There were so many things that were magical in my childhood.

I sat thinking of this one day several years ago and wondered why I never find marbles anymore.  I shared this with my brother, and I swear it wasn't a week later that he handed me a marble that he found in my grandmother's back yard.  I almost cried I was so happy.  In fact, I think I did. 

And it was at that moment I realized...I don't find marbles anymore because I stopped looking.

I could go into a full on essay about the meaning of this as a metaphor for adulthood, but I think it's clear enough on its own.

If you want to keep finding marbles...never stop looking.

They are there, covered in dirt with one tiny edge peeking out.   

And you know how I know this for sure today?  Because yesterday my brother sent me a picture of two marbles that washed out of the dirt in my grandmother's yard...now his yard (the picture here).  He remembered, and he still looks.  And he still finds them.

And now, I should go....there are marbles to be discovered!

~keep looking, there are magical hidden treasures just waiting to be found

Thursday, August 9, 2012

Feeling good is good enough for me

I have been carrying the same purse for at least 5 years...it could be 8.  I love it.  It's from target, and it's a functional cloth purse.  I know exactly where my phone is and where my keys are.  It's falling apart a little, but I haven't found one to replace it.

I don't wear a lot of makeup.

I am allergic to hair dye now, so I have let my grey streak shine.

I don't go out a lot, but I just don't believe it when I'm told that being happy in my solitude is a problem.

My soul smiles when my dogs are happy and there is good music on the radio.

I realize being too "still" was an issue.  I now go to the gym, and am happy to be on the path to a more healthy lifestyle.

Still...there are people at the gym who match head to toe. I don't have the time, money, or the inclination to dress up for the gym.  I just want to get there.  I am going to be healthy. This is not a fashion show for me.  

I wear bobby pins to keep my hair out of my face. and my workout clothes are from walmart and target...because I don't need to spend $50 on a pair of shorts to wear to the gym.

Half of the anxiety in my life is because people are trying to tell me I need to fit into something that I was not born to fit into.

I will probably never be part of a social club.

I will never carry a purse bigger than my ass.

I will not wear earrings bigger than my head.

I will not dress to impress.  I like my cargo shorts and flip flops.  Any man that doesn't appreciate that is not the man for me.

And there is absolutely no judgement here on anyone who does things I cannot do.  These things are perfectly acceptable and even great for those whose personalities fit them.  I'm just tired of feeling like I'm not enough because it's not me to do them.

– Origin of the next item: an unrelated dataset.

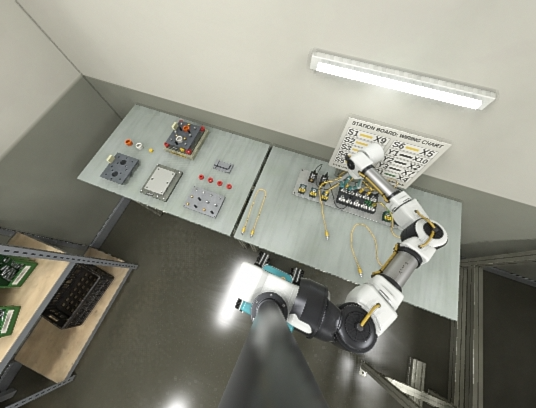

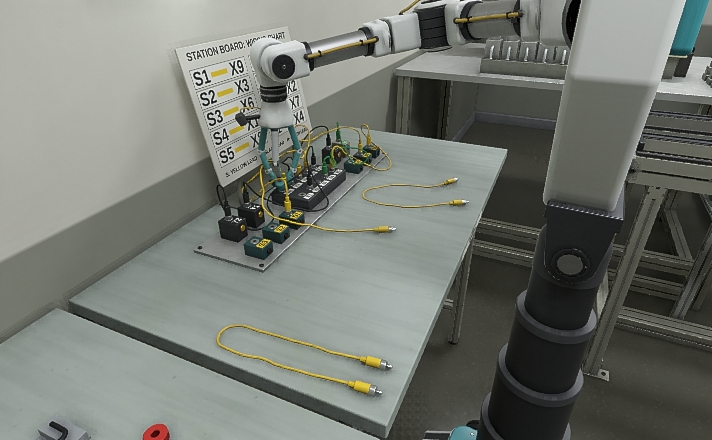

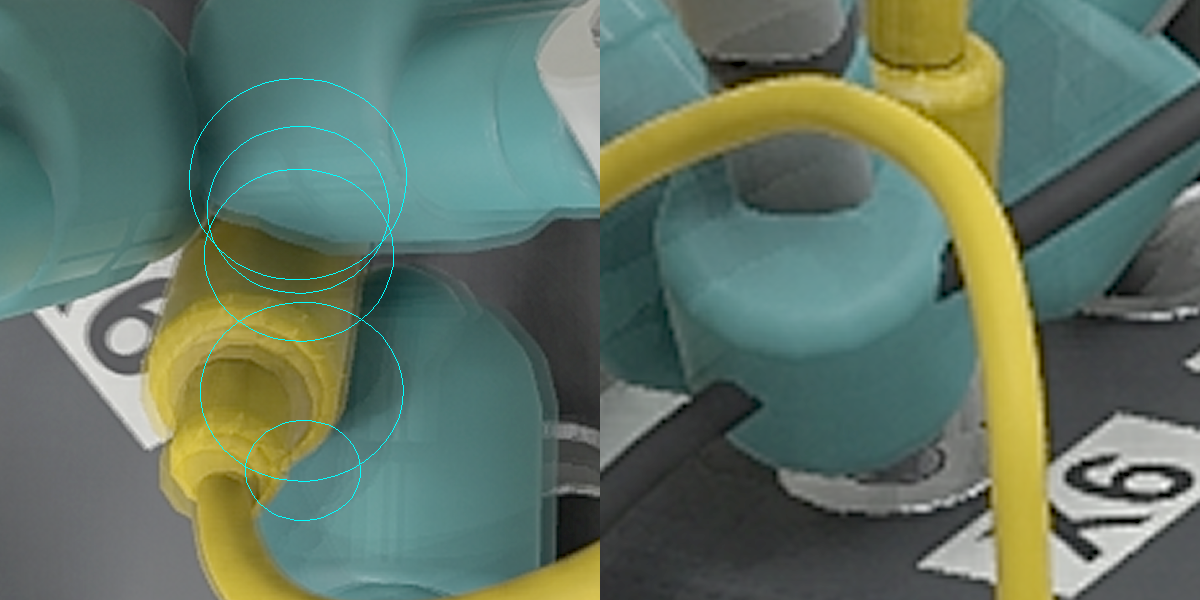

I will get healthy,but I will not become someone I am not.

I am a hippie chick.  Love me or leave me alone, because feeling good is good enough for me.

~peace


Monday, July 2, 2012

4 am revisited

One of my dearest friends once told me that 4am is a powerful time to speak to the universe.  And almost every weeknight, I am up at .... 4am. 

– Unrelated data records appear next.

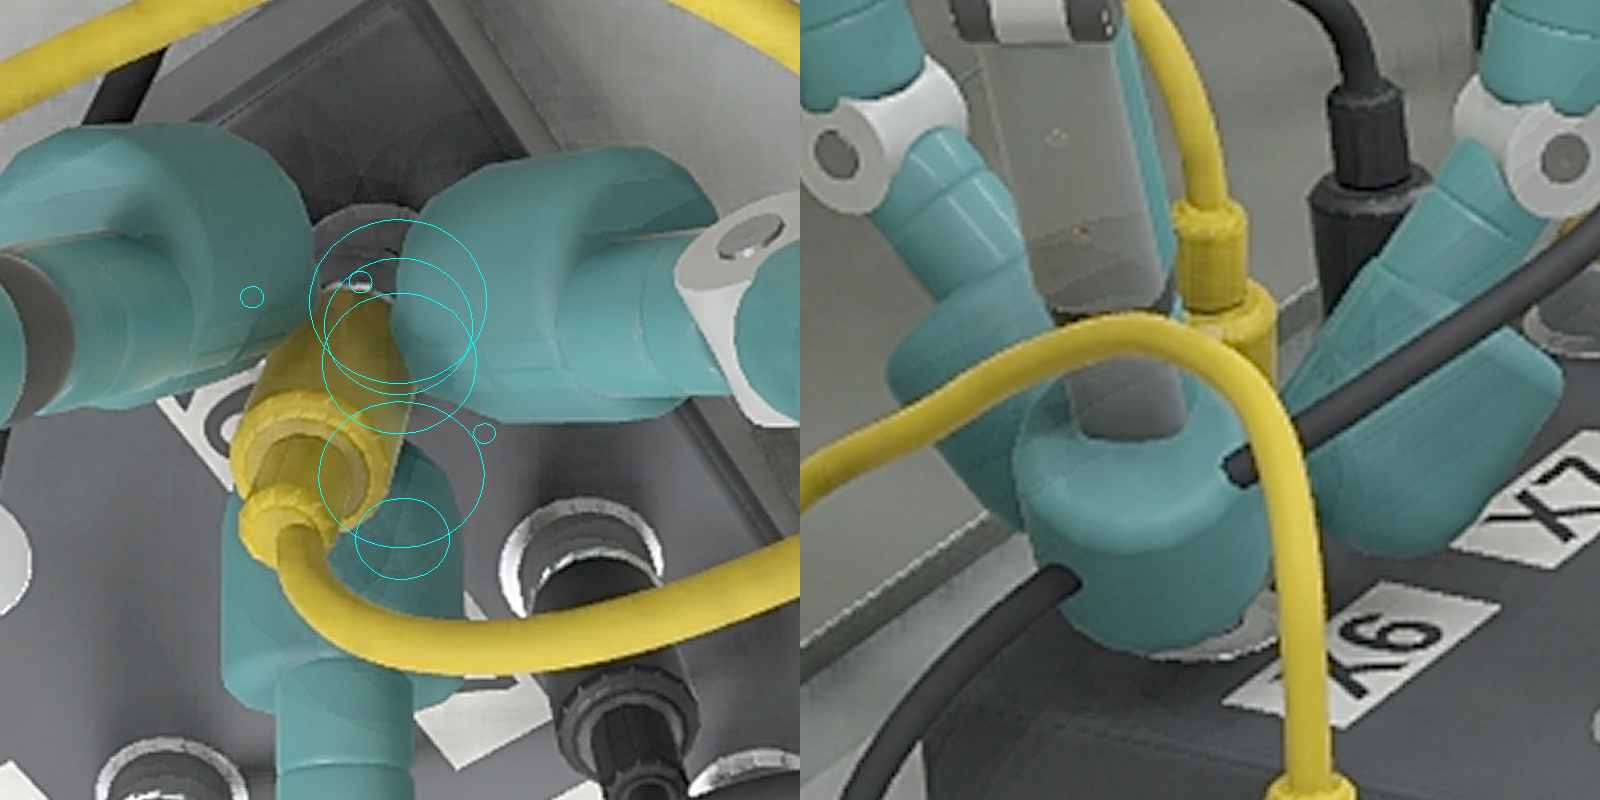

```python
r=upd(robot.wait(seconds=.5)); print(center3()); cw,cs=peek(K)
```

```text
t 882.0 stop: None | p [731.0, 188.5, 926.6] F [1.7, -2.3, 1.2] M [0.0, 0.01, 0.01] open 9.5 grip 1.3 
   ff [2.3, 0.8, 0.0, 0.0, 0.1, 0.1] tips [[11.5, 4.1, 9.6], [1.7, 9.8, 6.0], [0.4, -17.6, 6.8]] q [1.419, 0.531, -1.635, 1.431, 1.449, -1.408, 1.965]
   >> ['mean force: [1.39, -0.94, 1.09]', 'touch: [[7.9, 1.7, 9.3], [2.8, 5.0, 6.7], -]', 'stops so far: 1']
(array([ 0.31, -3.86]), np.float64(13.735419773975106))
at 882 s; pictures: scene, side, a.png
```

I'm happy, I'm blessed...but is there something subconciously that I need to speak to the universe about? Or does it need to speak to me, and I just don't listen during the waking hours?

The night is still at this hour..even the bugs are asleep.  and yet the wind chimes next to me are clanging...until I look a them.  Then they stop.

What is the message?  I'm open and ready to receive it or grant it. 

I just wish I knew what it was...

~peace

Monday, June 18, 2012

Facebook Requiem

I will write, I say

And then you call out.
I try to ignore you, but your notifications are so deliciously tempting as they sit unanswered...waiting for me.  Calling for me, unrequited.

It’s so effortless, joining you and oversharing everything I want to do…
instead of doing it.

These words of mine fight tooth and nail not to be written.  But you, you are always there waiting and ready with an open status.
Oh facebook, you are an evil distraction. So alluring, so decadent and wasteful.  So easy to love. 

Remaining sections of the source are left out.